Locum tenens and other 1099 physicians sit in a specific spot in disability planning. There is no employer group plan to fall back on, income arrives from multiple assignments at varying rates, and a disability ends earned income immediately because there is no salaried role underneath it. That combination makes an individual policy the entire safety net, which raises the stakes on getting it structured correctly.
The good news is that the product is the same individual coverage other physicians buy. The difference is documentation and a couple of features that matter more for contractors than for employees: a true own-occupation definition, and the portability that lets the policy travel across assignments and across changes in your tax status.
Why do locum tenens physicians need their own disability insurance?
For a locum or 1099 physician, the individual policy is the whole safety net, because there is no employer group plan underneath it. An employed physician usually has a group long-term disability plan as a floor, however limited; a contractor generally has none, no employer subsidizing the premium and no group benefit waiting if you cannot work. The whole burden of income protection rests on coverage you arrange yourself.
That changes the framing. For an employee, individual coverage fills a gap above the group cap. For a contractor, individual coverage is the primary plan, so the definition, the benefit period, and the riders all have to carry full weight. It also makes the timing argument sharper: there is no group plan to lean on while you delay, so the case for putting an individual policy in place sooner rather than later is stronger.

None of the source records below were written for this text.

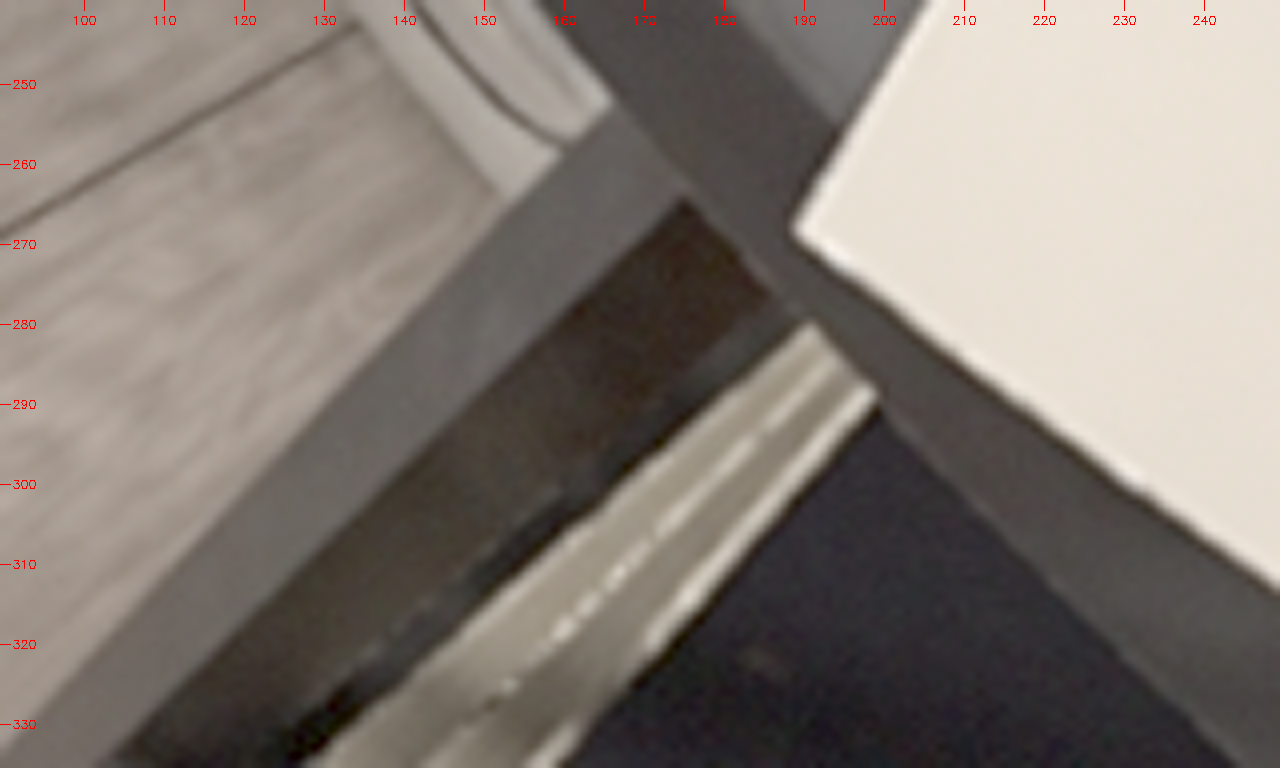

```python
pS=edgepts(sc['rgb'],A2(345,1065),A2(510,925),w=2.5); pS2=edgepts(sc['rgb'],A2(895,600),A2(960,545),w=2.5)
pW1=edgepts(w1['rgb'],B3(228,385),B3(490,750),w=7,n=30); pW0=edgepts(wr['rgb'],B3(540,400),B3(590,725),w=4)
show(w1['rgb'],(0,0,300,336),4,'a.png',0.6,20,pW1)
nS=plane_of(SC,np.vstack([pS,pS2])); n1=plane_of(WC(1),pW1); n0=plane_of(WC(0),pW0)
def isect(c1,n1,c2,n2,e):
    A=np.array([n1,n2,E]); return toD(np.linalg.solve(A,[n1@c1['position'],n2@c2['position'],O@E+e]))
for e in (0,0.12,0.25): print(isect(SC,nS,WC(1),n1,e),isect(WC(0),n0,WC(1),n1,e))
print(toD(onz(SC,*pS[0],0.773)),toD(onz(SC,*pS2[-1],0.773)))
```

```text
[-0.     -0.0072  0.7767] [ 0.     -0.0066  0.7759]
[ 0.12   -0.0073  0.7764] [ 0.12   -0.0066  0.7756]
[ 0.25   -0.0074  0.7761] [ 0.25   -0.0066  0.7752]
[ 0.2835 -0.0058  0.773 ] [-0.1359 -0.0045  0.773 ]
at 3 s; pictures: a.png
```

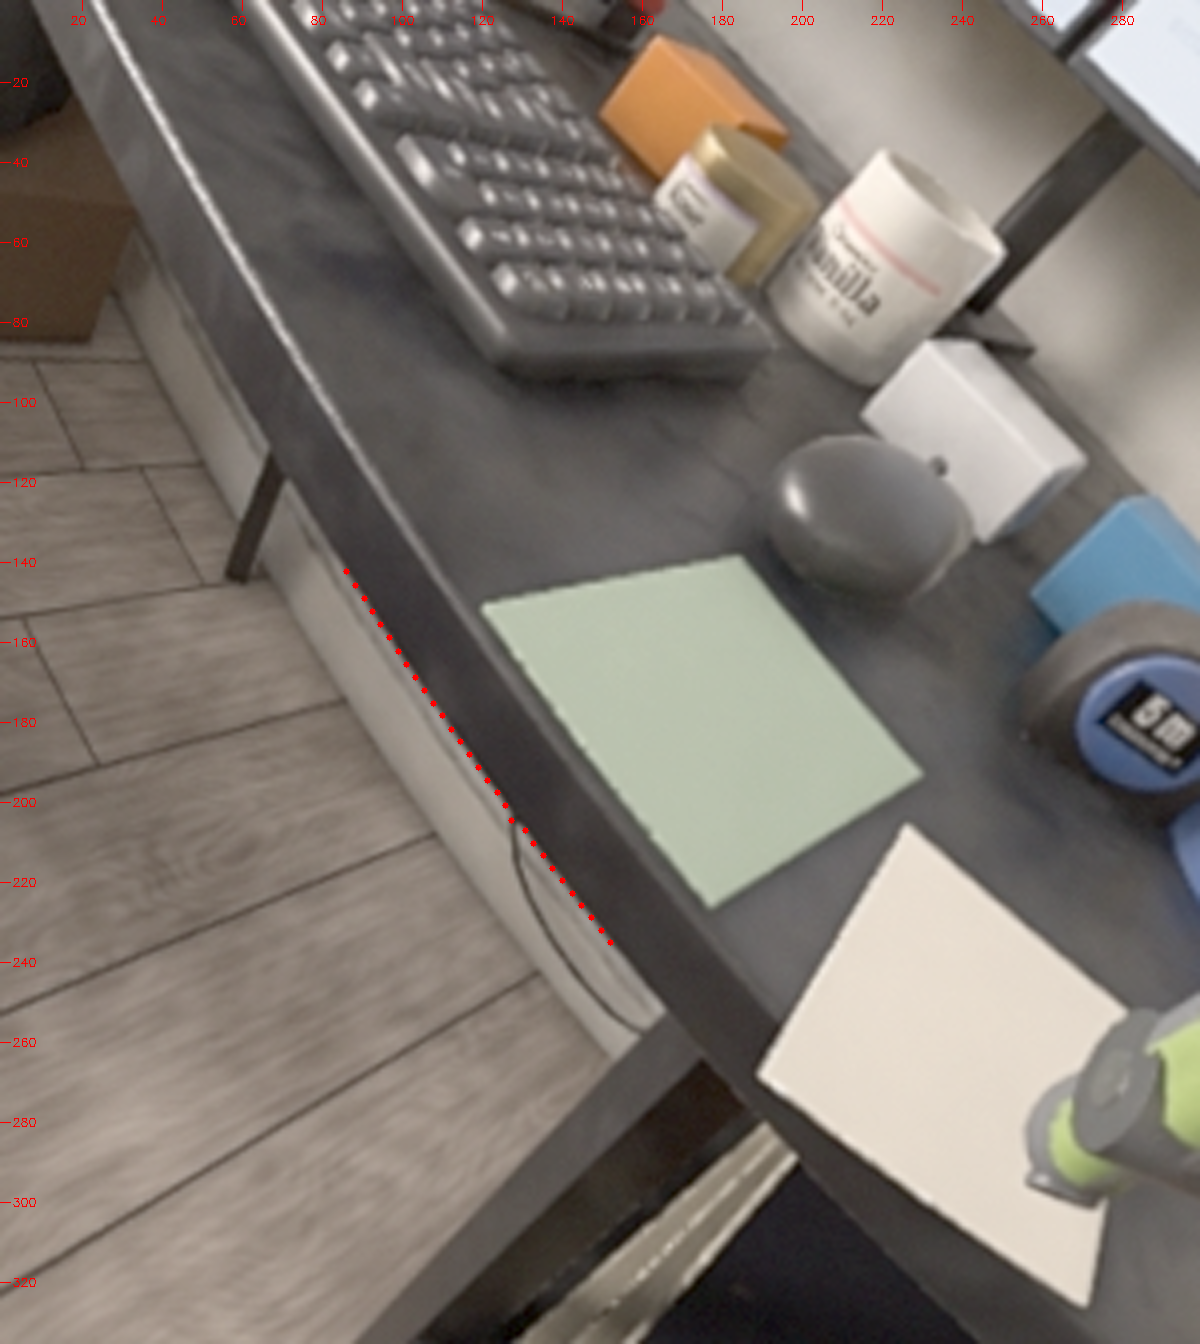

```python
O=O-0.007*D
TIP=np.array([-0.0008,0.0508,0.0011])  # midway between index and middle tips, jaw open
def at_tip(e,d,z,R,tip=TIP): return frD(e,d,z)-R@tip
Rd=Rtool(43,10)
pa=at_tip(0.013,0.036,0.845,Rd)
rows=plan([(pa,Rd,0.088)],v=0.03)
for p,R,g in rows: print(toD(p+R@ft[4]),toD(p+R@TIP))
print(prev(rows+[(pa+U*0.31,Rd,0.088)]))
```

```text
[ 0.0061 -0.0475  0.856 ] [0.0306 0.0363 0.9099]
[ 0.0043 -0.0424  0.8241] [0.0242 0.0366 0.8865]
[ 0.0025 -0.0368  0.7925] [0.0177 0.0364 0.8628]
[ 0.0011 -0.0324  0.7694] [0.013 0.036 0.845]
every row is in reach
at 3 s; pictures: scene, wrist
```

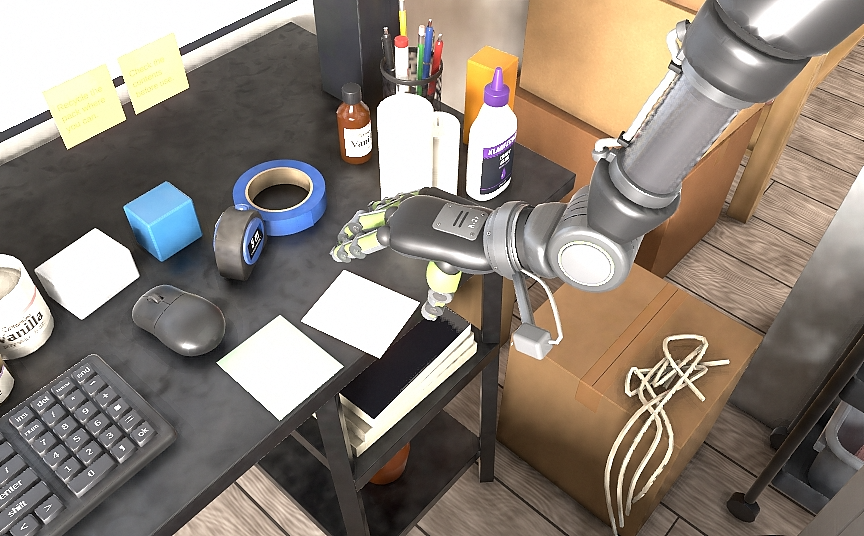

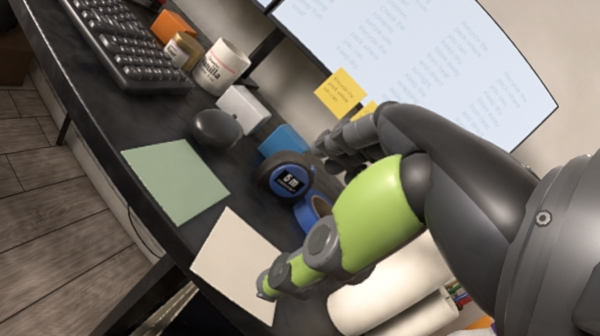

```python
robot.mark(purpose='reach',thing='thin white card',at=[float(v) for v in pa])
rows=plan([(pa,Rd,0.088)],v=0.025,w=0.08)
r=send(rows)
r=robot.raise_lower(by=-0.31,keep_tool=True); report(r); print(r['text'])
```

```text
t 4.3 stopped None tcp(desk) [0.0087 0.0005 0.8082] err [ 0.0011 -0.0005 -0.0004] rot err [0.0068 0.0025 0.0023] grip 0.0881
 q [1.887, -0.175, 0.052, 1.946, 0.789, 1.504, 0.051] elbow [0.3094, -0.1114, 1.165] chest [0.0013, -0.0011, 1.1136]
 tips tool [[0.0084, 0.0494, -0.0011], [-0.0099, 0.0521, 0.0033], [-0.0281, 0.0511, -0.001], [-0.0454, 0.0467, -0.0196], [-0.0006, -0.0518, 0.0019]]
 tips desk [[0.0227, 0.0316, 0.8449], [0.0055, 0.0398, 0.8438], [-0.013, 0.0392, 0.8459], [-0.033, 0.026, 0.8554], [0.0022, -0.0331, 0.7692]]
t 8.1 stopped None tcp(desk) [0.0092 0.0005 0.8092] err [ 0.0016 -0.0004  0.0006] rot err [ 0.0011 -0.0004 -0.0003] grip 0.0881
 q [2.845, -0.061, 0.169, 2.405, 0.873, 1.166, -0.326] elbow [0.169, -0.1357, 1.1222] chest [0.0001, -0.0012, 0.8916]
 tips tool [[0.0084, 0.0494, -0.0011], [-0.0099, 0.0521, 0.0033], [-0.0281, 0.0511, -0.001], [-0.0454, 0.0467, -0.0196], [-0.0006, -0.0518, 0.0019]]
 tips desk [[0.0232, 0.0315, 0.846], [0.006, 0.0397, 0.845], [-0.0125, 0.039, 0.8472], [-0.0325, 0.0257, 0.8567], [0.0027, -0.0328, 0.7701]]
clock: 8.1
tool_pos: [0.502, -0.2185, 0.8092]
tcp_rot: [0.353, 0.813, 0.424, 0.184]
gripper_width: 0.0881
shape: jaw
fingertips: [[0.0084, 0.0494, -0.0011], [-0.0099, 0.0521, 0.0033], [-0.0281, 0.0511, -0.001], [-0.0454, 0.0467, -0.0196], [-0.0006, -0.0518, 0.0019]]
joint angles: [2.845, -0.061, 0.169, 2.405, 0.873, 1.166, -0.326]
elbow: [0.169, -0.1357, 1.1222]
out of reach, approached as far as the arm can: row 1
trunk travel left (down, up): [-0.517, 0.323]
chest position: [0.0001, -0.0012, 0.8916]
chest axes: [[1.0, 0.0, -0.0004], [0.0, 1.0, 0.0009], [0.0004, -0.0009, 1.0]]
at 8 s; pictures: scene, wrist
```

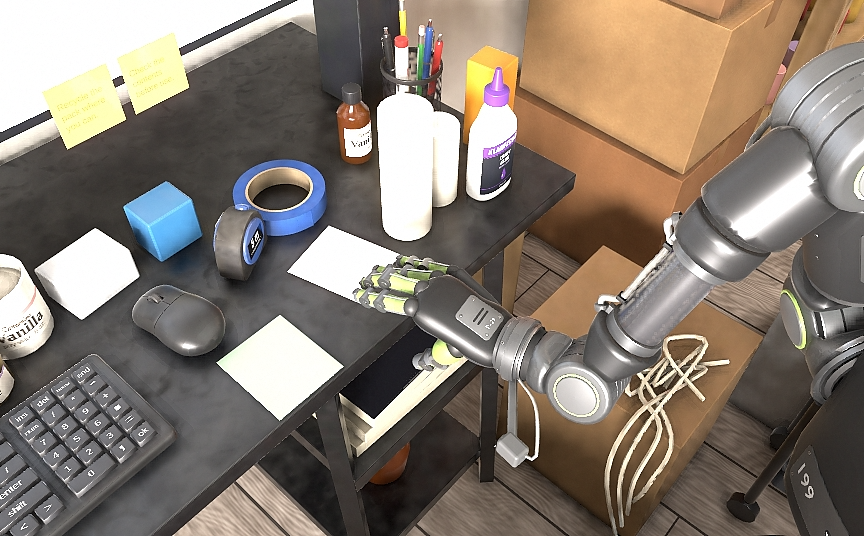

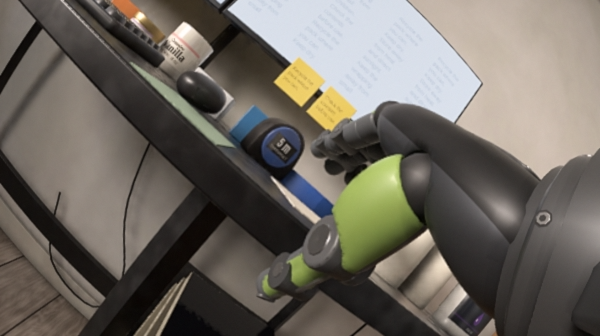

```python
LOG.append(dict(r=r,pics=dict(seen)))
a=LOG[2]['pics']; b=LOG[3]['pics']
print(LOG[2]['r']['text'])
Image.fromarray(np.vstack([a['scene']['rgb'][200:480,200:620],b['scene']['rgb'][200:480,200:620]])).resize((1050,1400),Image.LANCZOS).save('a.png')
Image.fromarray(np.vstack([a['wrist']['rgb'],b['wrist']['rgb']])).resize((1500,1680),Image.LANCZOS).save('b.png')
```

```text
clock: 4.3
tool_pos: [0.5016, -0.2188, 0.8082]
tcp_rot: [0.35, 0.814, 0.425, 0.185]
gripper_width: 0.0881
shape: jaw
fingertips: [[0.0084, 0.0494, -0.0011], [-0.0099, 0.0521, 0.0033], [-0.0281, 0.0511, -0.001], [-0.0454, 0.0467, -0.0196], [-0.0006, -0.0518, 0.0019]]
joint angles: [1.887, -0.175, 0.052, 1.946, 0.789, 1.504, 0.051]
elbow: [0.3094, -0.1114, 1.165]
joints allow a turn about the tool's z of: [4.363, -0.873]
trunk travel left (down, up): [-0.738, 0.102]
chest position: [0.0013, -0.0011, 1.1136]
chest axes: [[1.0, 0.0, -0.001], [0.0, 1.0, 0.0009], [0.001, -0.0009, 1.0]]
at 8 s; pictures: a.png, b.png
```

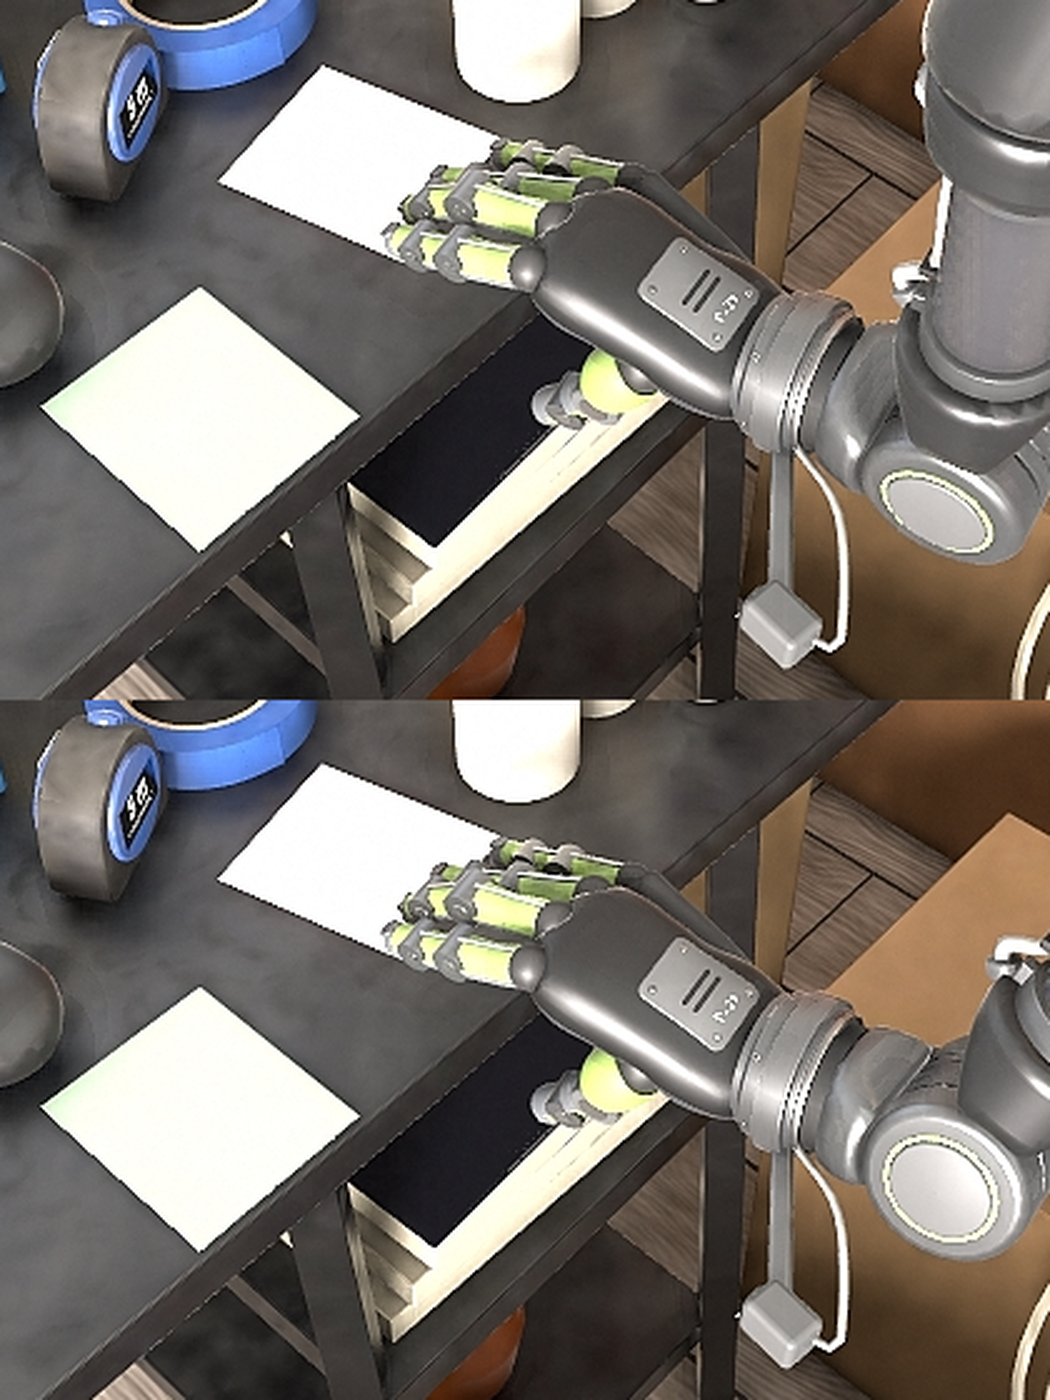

Documenting Variable, Multi-Source Income
The central task for a locum file is assembling a clean income picture. Carriers verify earned income using your personal tax returns plus the 1099s or W-2s behind them, generally across a few years. Because locum income swings with assignment volume, rates, geography, and time between assignments, carriers commonly average across multiple years to set a sustainable baseline rather than reacting to a single strong or weak year.
Earned income means salary, wages, commission, and business income. Passive and unearned income such as investment returns, dividends, rent, and royalties is excluded from insurable income. The practical move is to keep complete, transparent records of all sources. A clean, multi-year picture with all assignments accounted for produces a smoother file than a partial one, and it sets a baseline you can be confident in. What a carrier will actually insure depends on your specific documentation, so a current quote against your records is the only reliable read.
How the Benefit Is Sized, and What Is Excluded
Disability benefits are income-based, and the replacement ratio declines as income rises rather than holding at a flat percentage. At a documented income around $210,000 the maximum individual benefit is roughly $10,000 a month; around $300,000 it is roughly $13,300. Your insurable benefit is sized to documented earned income within those carrier limits.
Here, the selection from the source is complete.